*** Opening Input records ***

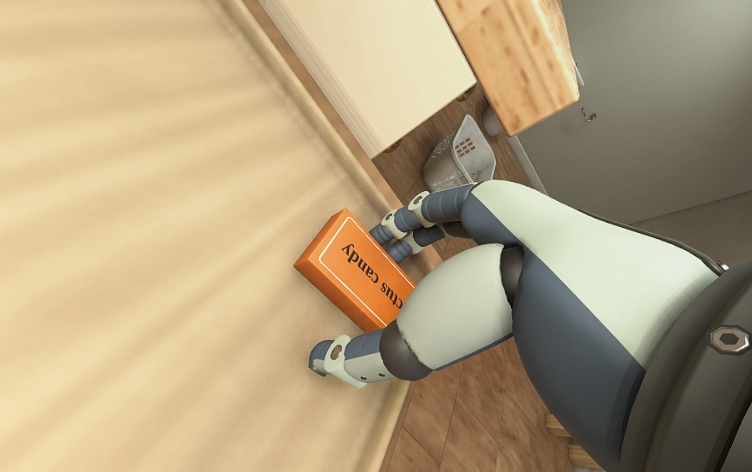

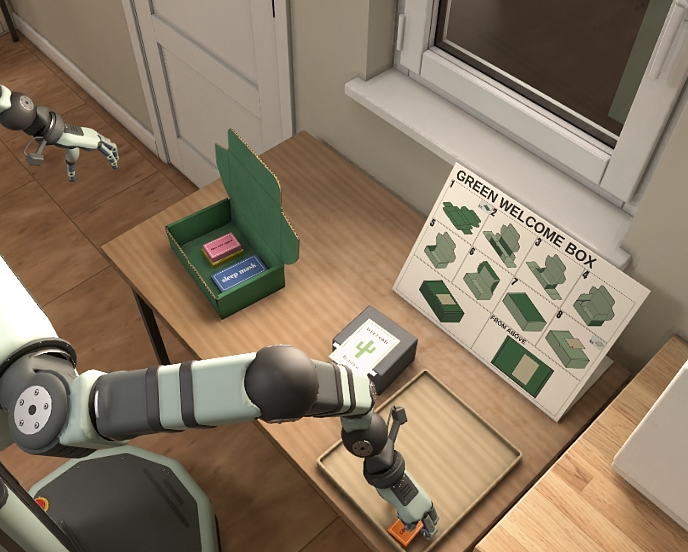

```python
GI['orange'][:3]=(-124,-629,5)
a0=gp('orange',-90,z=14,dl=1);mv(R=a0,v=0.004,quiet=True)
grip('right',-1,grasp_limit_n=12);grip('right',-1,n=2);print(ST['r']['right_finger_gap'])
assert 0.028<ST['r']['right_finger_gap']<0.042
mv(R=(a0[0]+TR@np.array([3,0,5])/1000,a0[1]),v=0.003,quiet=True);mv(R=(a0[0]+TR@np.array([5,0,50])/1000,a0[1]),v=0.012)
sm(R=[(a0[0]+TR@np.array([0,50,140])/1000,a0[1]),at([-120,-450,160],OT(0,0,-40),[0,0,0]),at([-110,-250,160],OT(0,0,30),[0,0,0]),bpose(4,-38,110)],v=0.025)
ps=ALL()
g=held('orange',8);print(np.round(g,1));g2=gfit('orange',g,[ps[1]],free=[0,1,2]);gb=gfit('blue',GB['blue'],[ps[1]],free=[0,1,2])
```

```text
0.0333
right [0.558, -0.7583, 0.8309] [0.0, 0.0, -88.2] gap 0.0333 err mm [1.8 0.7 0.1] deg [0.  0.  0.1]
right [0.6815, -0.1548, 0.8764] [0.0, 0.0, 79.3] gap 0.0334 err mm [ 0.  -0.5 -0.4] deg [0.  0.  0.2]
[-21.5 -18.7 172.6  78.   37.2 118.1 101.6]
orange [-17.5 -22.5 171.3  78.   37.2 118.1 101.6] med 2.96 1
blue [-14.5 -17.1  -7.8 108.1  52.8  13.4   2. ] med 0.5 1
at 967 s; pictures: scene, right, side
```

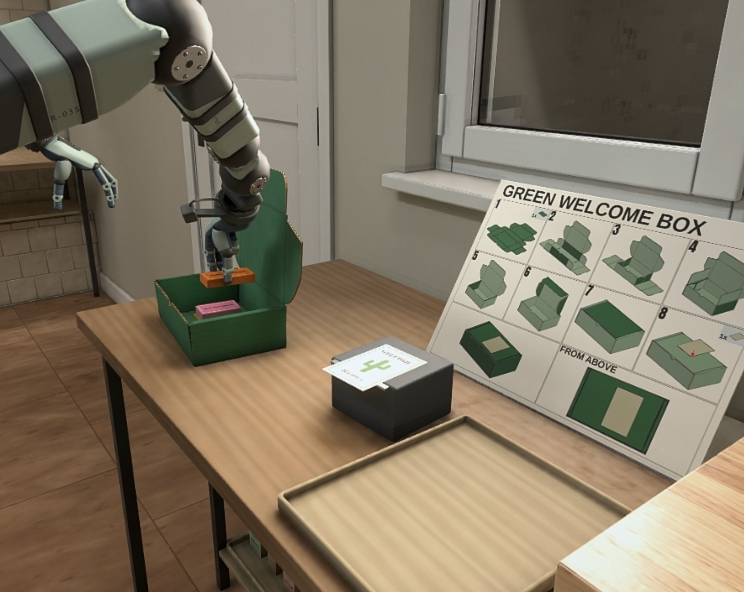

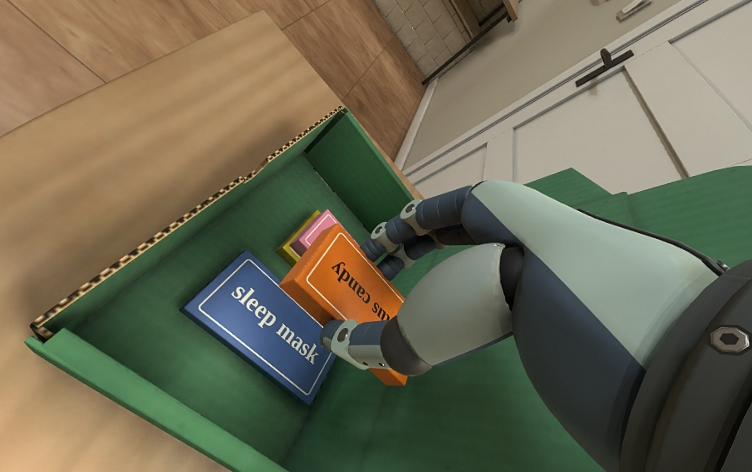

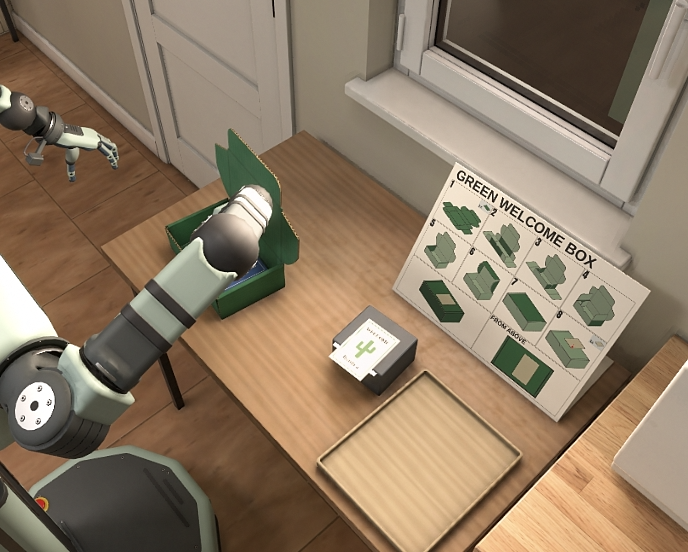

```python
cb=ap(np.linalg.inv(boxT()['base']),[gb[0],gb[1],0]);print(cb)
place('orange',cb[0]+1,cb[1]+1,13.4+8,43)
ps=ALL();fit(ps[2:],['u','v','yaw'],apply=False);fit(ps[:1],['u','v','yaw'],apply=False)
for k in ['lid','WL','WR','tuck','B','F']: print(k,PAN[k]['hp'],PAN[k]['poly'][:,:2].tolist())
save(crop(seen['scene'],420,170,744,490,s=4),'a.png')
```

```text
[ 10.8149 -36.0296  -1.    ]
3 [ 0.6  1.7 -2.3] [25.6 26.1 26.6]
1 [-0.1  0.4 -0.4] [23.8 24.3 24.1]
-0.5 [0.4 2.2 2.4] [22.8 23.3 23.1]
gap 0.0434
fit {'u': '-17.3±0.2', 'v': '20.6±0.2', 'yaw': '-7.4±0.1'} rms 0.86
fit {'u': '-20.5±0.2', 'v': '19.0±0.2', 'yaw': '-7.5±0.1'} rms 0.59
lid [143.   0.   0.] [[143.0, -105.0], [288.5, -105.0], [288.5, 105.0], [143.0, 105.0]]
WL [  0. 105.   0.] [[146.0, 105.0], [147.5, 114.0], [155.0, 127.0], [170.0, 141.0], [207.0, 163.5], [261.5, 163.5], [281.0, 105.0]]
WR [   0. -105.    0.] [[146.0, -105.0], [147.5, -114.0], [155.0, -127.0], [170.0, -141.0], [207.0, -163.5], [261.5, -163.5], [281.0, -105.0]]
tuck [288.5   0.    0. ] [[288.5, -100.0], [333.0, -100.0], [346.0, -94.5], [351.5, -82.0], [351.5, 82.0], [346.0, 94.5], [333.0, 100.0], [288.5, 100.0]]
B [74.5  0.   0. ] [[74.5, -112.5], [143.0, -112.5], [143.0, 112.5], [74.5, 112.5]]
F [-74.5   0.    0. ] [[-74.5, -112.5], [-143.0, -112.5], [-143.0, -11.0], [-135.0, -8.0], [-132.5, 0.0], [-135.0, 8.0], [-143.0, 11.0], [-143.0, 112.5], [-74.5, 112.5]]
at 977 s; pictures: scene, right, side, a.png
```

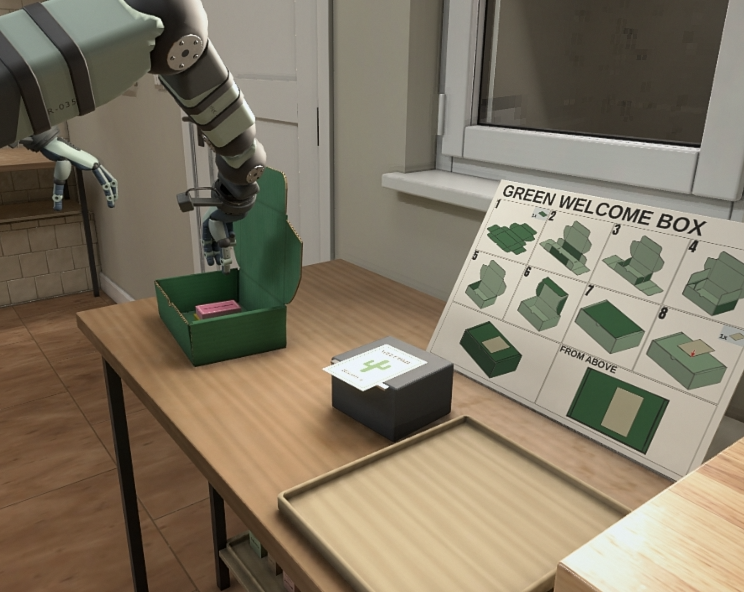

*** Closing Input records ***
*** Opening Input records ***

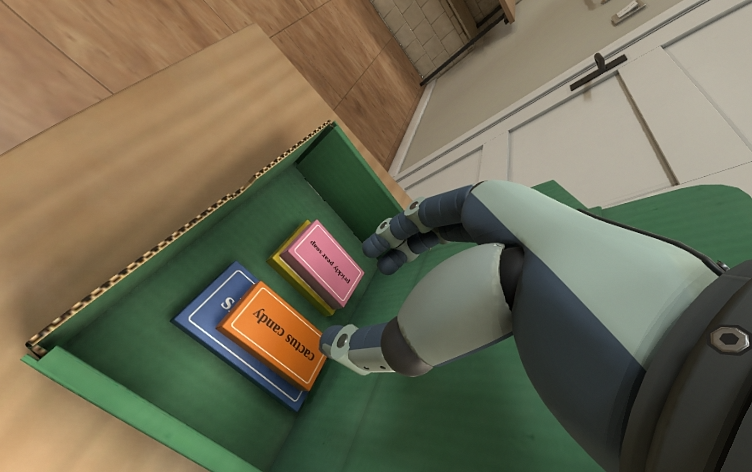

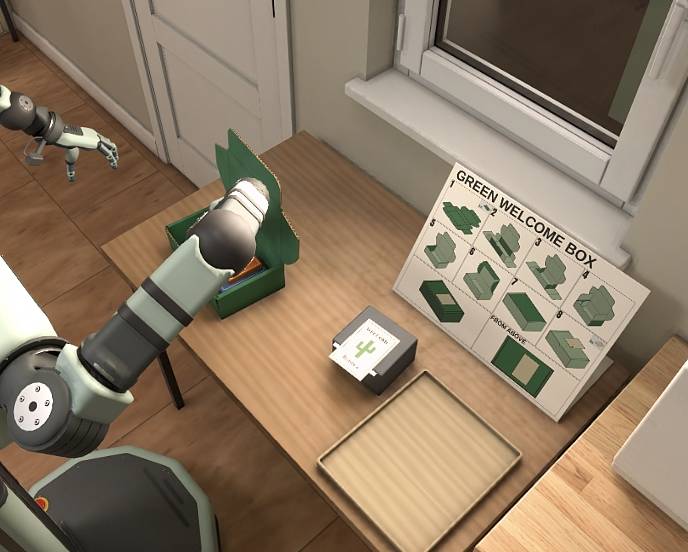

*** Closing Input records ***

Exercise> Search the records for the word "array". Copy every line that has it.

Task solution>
mv(R=(a0[0]+TR@np.array([3,0,5])/1000,a0[1]),v=0.003,quiet=True);mv(R=(a0[0]+TR@np.array([5,0,50])/1000,a0[1]),v=0.012)
sm(R=[(a0[0]+TR@np.array([0,50,140])/1000,a0[1]),at([-120,-450,160],OT(0,0,-40),[0,0,0]),at([-110,-250,160],OT(0,0,30),[0,0,0]),bpose(4,-38,110)],v=0.025)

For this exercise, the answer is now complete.